My next door neighbor had lost both lower legs in WWII, this was when I was a kid in the 60’s. His German Shepard would fetch his two prosthesis by placing both limps in a blanket, wrap them and then carrying it to his master. Now if that wasn’t great, he would do the same for just about anything that he was commanded to fetch. I never tired of watching this task!
Since when is showing extreme caution when confronted with something unknown and dangerous looking not smart?
The human’s blithe assumption that the tiger has not somehow come to life is the only unsmart behavior exhibited here. Good dog!
Remember inb4? “They are pretty smart indeed” and “this wasn’t so dumb” have been taken care of.
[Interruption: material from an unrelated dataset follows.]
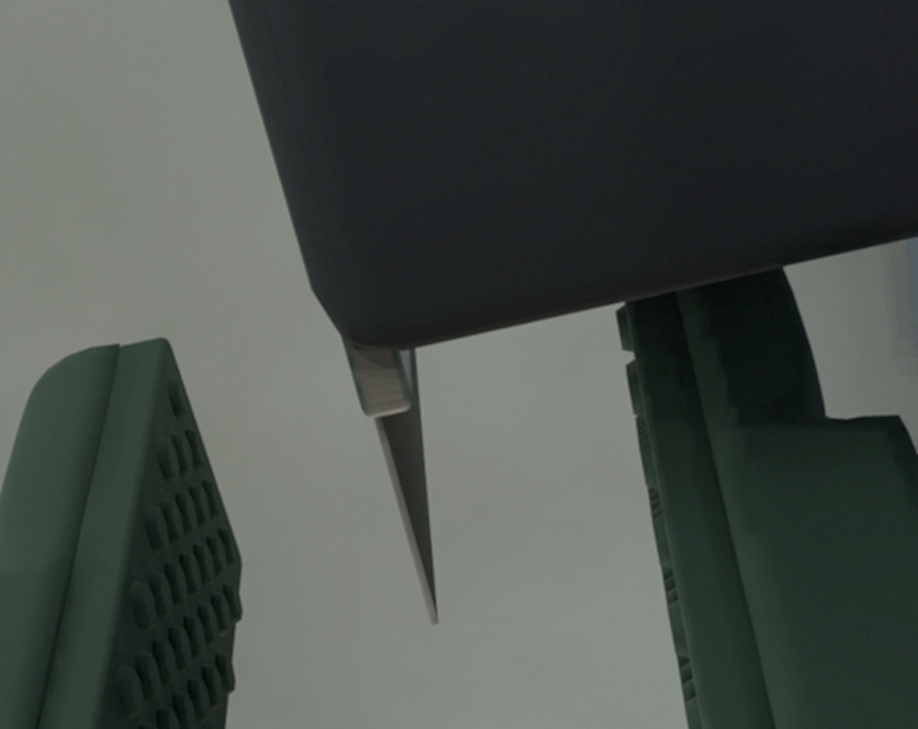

So, inb4:
- One dog doesn’t represent the whole race
- Obedience != smarts
- These intelligence rankings are highly suspect
- American Kennel Club = the devil
- Unrelated anecdotes
- HOLY SHIT A TIGER RUN AWAY
I’d adopt that shepherd in a heartbeat.
My old dog once cautiously approached a road-killed cat in a similar fashion. That cat had half a head and wasn’t going anywhere, but Kira seemed sure it would wake up and swat her good. Even after she gave it a good sniff-over and started to walk away she turned around and barked at it just in case.
To be fair, if someone taxidermied a human and put it in my living room, it’d fuck me up too. Uncanny Valley of the Dogs.
The uncanny valley is not just for humans…
How about the smart dog is protecting their stupid owner from the zombie tiger?
Outside of a dog, a book is man’s best friend. Inside of a dog, it’s too dark to read.
The one time I visited Madame Tussaud’s Waxworks in London, I was momentarily confused by the bustling crowd in the entrance foyer. I spotted an information desk off to one side and approached the friendly-looking bloke to ask about whatever-it-was I was confused about. Another tourist couple had the same idea and got there ahead of me, and managed to ask their whole question, stare dumbly at the unmoving attendant for several seconds, then start as we all realised he was a waxwork.
A German Shepherd would no doubt be asking us, “Couldn’t you tell from the scent?” (if they could talk, that is).
No, this video proves that they are as smart as I (and my cats) think they are…
Missed opportunity: reward the dog for approaching the stuffed tiger. Otherwise you risk increasing the skittishness. And if rewards can make vacuum cleaners seem less threatening it should work on a stuffed tiger.
What’s funny about that is that stuffed tiger bears a fair resemblence to the one in this story that spooked an animal control officer: https://gma.yahoo.com/mich-animal-control-officer-responds-report-tiger-backyard-211429708--abc-news-topstories.html
I’m pretty sure all dogs are smarter than I think they are.
Dog isn’t too dumb. I was half way through before I realized it wasn’t a real tiger.
This video would have been even more entertaining with the addition of a loud buzzer.
Our Labrador Retriever once spent several minutes barking at a bronze statue of a deer…
I saw this reaction once when my shepherd was a pup. we were walking around at night and the helium balloon in front of the real estate office had reached equilibrium to where it was still floating, but only a few inches up and lolling around. it was pretty much the dog version of seeing a ghost.
more recently she met an emu and acted like that, but it was a live emu, though.
Our greyhound who never barked once got spooked by a construction trash chute that went from a window to a dumpster. Something about it flapping in the breeze. She barked that chute good.